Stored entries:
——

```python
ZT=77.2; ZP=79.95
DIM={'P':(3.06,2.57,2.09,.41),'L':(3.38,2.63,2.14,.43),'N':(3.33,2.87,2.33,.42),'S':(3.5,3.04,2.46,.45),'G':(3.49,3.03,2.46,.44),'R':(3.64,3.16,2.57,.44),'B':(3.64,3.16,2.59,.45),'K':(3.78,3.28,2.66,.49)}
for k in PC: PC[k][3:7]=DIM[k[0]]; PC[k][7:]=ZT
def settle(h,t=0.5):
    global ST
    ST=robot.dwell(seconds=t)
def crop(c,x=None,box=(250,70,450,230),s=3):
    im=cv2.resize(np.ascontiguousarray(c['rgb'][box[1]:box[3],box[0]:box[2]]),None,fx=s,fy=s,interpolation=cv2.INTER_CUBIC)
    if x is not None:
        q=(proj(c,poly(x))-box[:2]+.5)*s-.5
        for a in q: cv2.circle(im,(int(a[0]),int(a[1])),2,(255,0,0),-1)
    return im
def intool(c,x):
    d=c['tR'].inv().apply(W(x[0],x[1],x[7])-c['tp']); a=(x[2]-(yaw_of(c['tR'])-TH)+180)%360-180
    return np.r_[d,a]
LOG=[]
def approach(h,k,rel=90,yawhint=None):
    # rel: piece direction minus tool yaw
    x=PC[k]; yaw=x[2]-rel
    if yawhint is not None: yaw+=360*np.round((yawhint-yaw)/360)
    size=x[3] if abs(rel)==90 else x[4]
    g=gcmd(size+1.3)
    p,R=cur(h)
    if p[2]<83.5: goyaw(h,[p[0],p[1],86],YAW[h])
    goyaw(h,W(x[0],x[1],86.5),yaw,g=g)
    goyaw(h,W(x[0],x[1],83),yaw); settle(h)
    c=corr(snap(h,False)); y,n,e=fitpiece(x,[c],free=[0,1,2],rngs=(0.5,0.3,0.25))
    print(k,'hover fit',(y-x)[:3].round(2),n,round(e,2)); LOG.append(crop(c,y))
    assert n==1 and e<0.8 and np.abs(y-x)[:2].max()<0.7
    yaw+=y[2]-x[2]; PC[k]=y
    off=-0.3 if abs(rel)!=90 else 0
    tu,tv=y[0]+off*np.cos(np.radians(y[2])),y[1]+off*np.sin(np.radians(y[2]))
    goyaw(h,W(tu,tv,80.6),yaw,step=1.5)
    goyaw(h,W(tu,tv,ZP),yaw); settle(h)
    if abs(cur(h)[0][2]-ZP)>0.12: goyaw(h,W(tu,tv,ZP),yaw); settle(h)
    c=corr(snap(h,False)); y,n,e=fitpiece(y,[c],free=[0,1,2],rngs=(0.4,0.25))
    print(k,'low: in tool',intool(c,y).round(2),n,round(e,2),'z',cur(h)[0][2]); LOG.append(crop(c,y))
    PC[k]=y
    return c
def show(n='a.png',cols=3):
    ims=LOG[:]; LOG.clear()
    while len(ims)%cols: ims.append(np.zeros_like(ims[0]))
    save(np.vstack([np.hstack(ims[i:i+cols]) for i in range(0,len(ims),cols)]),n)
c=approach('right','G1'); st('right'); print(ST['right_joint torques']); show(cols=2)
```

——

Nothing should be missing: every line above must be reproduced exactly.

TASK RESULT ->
```python
ZT=77.2; ZP=79.95
DIM={'P':(3.06,2.57,2.09,.41),'L':(3.38,2.63,2.14,.43),'N':(3.33,2.87,2.33,.42),'S':(3.5,3.04,2.46,.45),'G':(3.49,3.03,2.46,.44),'R':(3.64,3.16,2.57,.44),'B':(3.64,3.16,2.59,.45),'K':(3.78,3.28,2.66,.49)}
for k in PC: PC[k][3:7]=DIM[k[0]]; PC[k][7:]=ZT
def settle(h,t=0.5):
    global ST
    ST=robot.dwell(seconds=t)
def crop(c,x=None,box=(250,70,450,230),s=3):
    im=cv2.resize(np.ascontiguousarray(c['rgb'][box[1]:box[3],box[0]:box[2]]),None,fx=s,fy=s,interpolation=cv2.INTER_CUBIC)
    if x is not None:
        q=(proj(c,poly(x))-box[:2]+.5)*s-.5
        for a in q: cv2.circle(im,(int(a[0]),int(a[1])),2,(255,0,0),-1)
    return im
def intool(c,x):
    d=c['tR'].inv().apply(W(x[0],x[1],x[7])-c['tp']); a=(x[2]-(yaw_of(c['tR'])-TH)+180)%360-180
    return np.r_[d,a]
LOG=[]
def approach(h,k,rel=90,yawhint=None):
    # rel: piece direction minus tool yaw
    x=PC[k]; yaw=x[2]-rel
    if yawhint is not None: yaw+=360*np.round((yawhint-yaw)/360)
    size=x[3] if abs(rel)==90 else x[4]
    g=gcmd(size+1.3)
    p,R=cur(h)
    if p[2]<83.5: goyaw(h,[p[0],p[1],86],YAW[h])
    goyaw(h,W(x[0],x[1],86.5),yaw,g=g)
    goyaw(h,W(x[0],x[1],83),yaw); settle(h)
    c=corr(snap(h,False)); y,n,e=fitpiece(x,[c],free=[0,1,2],rngs=(0.5,0.3,0.25))
    print(k,'hover fit',(y-x)[:3].round(2),n,round(e,2)); LOG.append(crop(c,y))
    assert n==1 and e<0.8 and np.abs(y-x)[:2].max()<0.7
    yaw+=y[2]-x[2]; PC[k]=y
    off=-0.3 if abs(rel)!=90 else 0
    tu,tv=y[0]+off*np.cos(np.radians(y[2])),y[1]+off*np.sin(np.radians(y[2]))
    goyaw(h,W(tu,tv,80.6),yaw,step=1.5)
    goyaw(h,W(tu,tv,ZP),yaw); settle(h)
    if abs(cur(h)[0][2]-ZP)>0.12: goyaw(h,W(tu,tv,ZP),yaw); settle(h)
    c=corr(snap(h,False)); y,n,e=fitpiece(y,[c],free=[0,1,2],rngs=(0.4,0.25))
    print(k,'low: in tool',intool(c,y).round(2),n,round(e,2),'z',cur(h)[0][2]); LOG.append(crop(c,y))
    PC[k]=y
    return c
def show(n='a.png',cols=3):
    ims=LOG[:]; LOG.clear()
    while len(ims)%cols: ims.append(np.zeros_like(ims[0]))
    save(np.vstack([np.hstack(ims[i:i+cols]) for i in range(0,len(ims),cols)]),n)
c=approach('right','G1'); st('right'); print(ST['right_joint torques']); show(cols=2)
```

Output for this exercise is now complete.